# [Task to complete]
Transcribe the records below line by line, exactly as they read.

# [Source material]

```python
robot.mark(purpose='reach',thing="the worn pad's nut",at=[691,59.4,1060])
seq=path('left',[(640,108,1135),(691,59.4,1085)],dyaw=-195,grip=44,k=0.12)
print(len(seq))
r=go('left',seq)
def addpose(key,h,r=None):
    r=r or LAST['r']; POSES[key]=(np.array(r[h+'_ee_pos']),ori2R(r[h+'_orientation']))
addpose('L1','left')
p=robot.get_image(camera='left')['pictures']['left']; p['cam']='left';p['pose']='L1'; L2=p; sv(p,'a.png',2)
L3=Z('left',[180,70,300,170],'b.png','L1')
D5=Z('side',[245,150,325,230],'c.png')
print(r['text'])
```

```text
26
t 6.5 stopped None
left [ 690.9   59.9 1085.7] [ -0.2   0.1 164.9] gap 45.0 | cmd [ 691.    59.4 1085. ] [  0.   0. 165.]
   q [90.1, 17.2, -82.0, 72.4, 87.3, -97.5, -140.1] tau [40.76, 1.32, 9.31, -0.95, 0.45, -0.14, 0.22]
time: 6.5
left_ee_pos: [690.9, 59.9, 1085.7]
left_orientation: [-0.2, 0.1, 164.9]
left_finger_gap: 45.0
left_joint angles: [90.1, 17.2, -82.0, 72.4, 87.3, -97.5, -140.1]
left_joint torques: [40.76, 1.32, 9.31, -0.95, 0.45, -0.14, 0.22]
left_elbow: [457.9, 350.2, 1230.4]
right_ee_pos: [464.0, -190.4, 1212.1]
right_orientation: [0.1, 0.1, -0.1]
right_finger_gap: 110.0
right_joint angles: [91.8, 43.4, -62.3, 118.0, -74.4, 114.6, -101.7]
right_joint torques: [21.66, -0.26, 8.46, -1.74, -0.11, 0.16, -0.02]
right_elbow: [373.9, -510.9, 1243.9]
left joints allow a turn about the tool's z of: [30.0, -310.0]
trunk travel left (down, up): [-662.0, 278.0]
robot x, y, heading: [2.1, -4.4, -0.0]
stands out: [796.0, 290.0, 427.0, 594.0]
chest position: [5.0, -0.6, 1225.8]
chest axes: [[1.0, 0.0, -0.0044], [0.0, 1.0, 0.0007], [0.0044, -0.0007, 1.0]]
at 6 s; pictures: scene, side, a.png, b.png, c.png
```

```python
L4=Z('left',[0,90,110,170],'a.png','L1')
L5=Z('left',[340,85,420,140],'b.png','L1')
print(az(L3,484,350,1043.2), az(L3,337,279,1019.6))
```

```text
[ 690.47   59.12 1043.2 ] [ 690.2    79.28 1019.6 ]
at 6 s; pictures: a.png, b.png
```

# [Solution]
```python
robot.mark(purpose='reach',thing="the worn pad's nut",at=[691,59.4,1060])
seq=path('left',[(640,108,1135),(691,59.4,1085)],dyaw=-195,grip=44,k=0.12)
print(len(seq))
r=go('left',seq)
def addpose(key,h,r=None):
    r=r or LAST['r']; POSES[key]=(np.array(r[h+'_ee_pos']),ori2R(r[h+'_orientation']))
addpose('L1','left')
p=robot.get_image(camera='left')['pictures']['left']; p['cam']='left';p['pose']='L1'; L2=p; sv(p,'a.png',2)
L3=Z('left',[180,70,300,170],'b.png','L1')
D5=Z('side',[245,150,325,230],'c.png')
print(r['text'])
```

```text
26
t 6.5 stopped None
left [ 690.9   59.9 1085.7] [ -0.2   0.1 164.9] gap 45.0 | cmd [ 691.    59.4 1085. ] [  0.   0. 165.]
   q [90.1, 17.2, -82.0, 72.4, 87.3, -97.5, -140.1] tau [40.76, 1.32, 9.31, -0.95, 0.45, -0.14, 0.22]
time: 6.5
left_ee_pos: [690.9, 59.9, 1085.7]
left_orientation: [-0.2, 0.1, 164.9]
left_finger_gap: 45.0
left_joint angles: [90.1, 17.2, -82.0, 72.4, 87.3, -97.5, -140.1]
left_joint torques: [40.76, 1.32, 9.31, -0.95, 0.45, -0.14, 0.22]
left_elbow: [457.9, 350.2, 1230.4]
right_ee_pos: [464.0, -190.4, 1212.1]
right_orientation: [0.1, 0.1, -0.1]
right_finger_gap: 110.0
right_joint angles: [91.8, 43.4, -62.3, 118.0, -74.4, 114.6, -101.7]
right_joint torques: [21.66, -0.26, 8.46, -1.74, -0.11, 0.16, -0.02]
right_elbow: [373.9, -510.9, 1243.9]
left joints allow a turn about the tool's z of: [30.0, -310.0]
trunk travel left (down, up): [-662.0, 278.0]
robot x, y, heading: [2.1, -4.4, -0.0]
stands out: [796.0, 290.0, 427.0, 594.0]
chest position: [5.0, -0.6, 1225.8]
chest axes: [[1.0, 0.0, -0.0044], [0.0, 1.0, 0.0007], [0.0044, -0.0007, 1.0]]
at 6 s; pictures: scene, side, a.png, b.png, c.png
```

```python
L4=Z('left',[0,90,110,170],'a.png','L1')
L5=Z('left',[340,85,420,140],'b.png','L1')
print(az(L3,484,350,1043.2), az(L3,337,279,1019.6))
```

```text
[ 690.47   59.12 1043.2 ] [ 690.2    79.28 1019.6 ]
at 6 s; pictures: a.png, b.png
```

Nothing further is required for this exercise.